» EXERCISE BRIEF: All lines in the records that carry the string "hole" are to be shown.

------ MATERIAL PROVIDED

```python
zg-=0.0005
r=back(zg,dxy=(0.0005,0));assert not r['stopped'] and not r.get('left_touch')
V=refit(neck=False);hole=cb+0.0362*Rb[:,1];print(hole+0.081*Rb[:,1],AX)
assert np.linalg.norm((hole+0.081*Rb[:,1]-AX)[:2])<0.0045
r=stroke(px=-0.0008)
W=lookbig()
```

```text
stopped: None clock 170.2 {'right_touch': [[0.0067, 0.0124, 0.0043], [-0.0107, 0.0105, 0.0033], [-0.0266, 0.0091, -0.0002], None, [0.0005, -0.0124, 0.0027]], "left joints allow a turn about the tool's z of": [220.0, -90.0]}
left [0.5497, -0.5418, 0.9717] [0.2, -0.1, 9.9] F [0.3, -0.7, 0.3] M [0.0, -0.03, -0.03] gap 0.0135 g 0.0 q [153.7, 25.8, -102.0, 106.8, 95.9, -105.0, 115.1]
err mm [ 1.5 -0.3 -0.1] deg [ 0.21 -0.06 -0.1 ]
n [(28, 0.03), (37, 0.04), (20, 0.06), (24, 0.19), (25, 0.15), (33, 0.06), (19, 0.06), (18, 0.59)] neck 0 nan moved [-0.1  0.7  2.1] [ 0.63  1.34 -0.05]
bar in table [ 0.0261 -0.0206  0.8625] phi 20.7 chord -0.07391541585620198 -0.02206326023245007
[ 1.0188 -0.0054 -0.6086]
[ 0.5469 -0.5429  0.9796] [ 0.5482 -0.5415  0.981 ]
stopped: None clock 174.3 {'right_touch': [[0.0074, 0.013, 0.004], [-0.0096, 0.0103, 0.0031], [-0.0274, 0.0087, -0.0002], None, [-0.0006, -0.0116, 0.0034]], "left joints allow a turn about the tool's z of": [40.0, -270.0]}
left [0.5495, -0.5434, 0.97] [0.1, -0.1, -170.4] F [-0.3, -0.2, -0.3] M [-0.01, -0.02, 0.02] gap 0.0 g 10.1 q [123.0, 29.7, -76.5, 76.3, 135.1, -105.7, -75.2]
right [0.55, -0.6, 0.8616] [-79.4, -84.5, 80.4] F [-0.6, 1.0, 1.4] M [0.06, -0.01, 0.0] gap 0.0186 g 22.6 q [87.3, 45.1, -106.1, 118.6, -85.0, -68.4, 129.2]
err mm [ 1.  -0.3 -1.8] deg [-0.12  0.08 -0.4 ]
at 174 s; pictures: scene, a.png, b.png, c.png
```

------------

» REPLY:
V=refit(neck=False);hole=cb+0.0362*Rb[:,1];print(hole+0.081*Rb[:,1],AX)
assert np.linalg.norm((hole+0.081*Rb[:,1]-AX)[:2])<0.0045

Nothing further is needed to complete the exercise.